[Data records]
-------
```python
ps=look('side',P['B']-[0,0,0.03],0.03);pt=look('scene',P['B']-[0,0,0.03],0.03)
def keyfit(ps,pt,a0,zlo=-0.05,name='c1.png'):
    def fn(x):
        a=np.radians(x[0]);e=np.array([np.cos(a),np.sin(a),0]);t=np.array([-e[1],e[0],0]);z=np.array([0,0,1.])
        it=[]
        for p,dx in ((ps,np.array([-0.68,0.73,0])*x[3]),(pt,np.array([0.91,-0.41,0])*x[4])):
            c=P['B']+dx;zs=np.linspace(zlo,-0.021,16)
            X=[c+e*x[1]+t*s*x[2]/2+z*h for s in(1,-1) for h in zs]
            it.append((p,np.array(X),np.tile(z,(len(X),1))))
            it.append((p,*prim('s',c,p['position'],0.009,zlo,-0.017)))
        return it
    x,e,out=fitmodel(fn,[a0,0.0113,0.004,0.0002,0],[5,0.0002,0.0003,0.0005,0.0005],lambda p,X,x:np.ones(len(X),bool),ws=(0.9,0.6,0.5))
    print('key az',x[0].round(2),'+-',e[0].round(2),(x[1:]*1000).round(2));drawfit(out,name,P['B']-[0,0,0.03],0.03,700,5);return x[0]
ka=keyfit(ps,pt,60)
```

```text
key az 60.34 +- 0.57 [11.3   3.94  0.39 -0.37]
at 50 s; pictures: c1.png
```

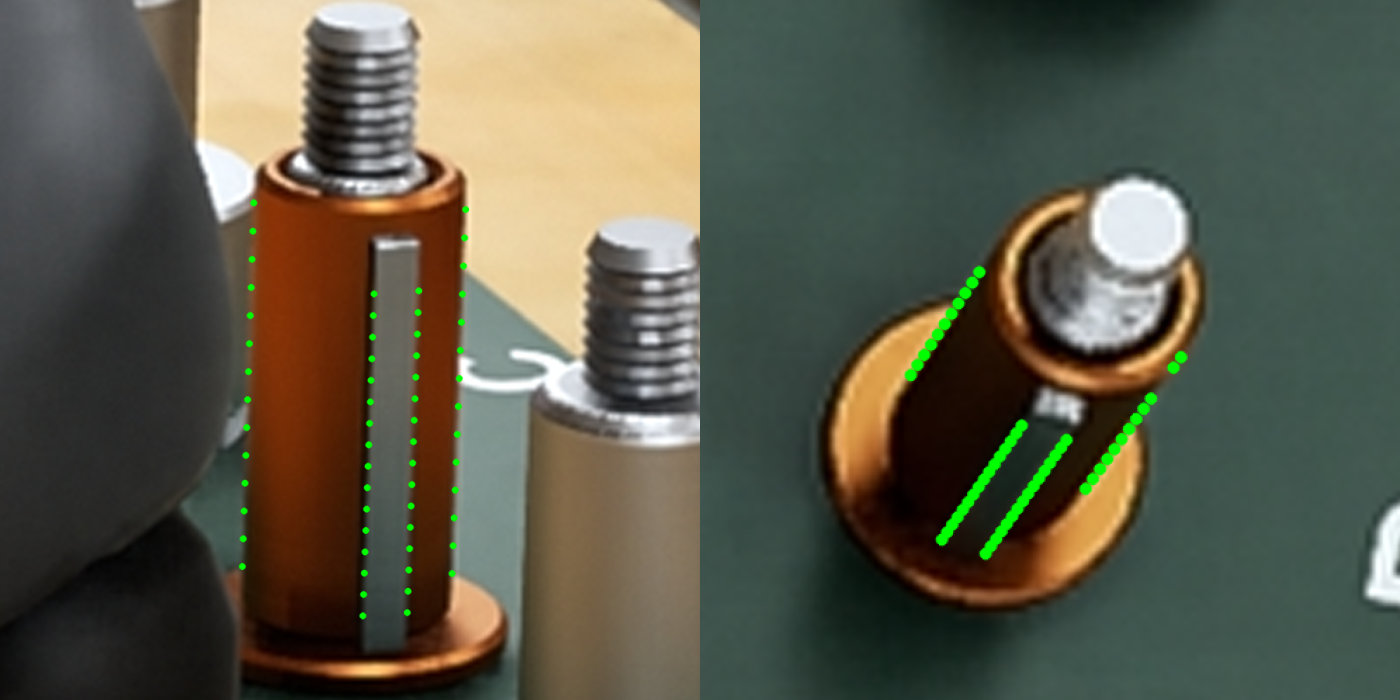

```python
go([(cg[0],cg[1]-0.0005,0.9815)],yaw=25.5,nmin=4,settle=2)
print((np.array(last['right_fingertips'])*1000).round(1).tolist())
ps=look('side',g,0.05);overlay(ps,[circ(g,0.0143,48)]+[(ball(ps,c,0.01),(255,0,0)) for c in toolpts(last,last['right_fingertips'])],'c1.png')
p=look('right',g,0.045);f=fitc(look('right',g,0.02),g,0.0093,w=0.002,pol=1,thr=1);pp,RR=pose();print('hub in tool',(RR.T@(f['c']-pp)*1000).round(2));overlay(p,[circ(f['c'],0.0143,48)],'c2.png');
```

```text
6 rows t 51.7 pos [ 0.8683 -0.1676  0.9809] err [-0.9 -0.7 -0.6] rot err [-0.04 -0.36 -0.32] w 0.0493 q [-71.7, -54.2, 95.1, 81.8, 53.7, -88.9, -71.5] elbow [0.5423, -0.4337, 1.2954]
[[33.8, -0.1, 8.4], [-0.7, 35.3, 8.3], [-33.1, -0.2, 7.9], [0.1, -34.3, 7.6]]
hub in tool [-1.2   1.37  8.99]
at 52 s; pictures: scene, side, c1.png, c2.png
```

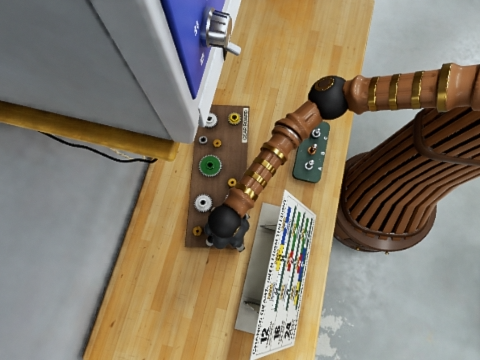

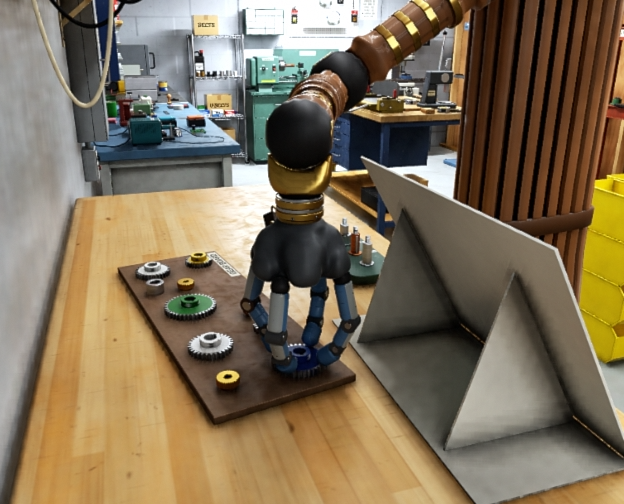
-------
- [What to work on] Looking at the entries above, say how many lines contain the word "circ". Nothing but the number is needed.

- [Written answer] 2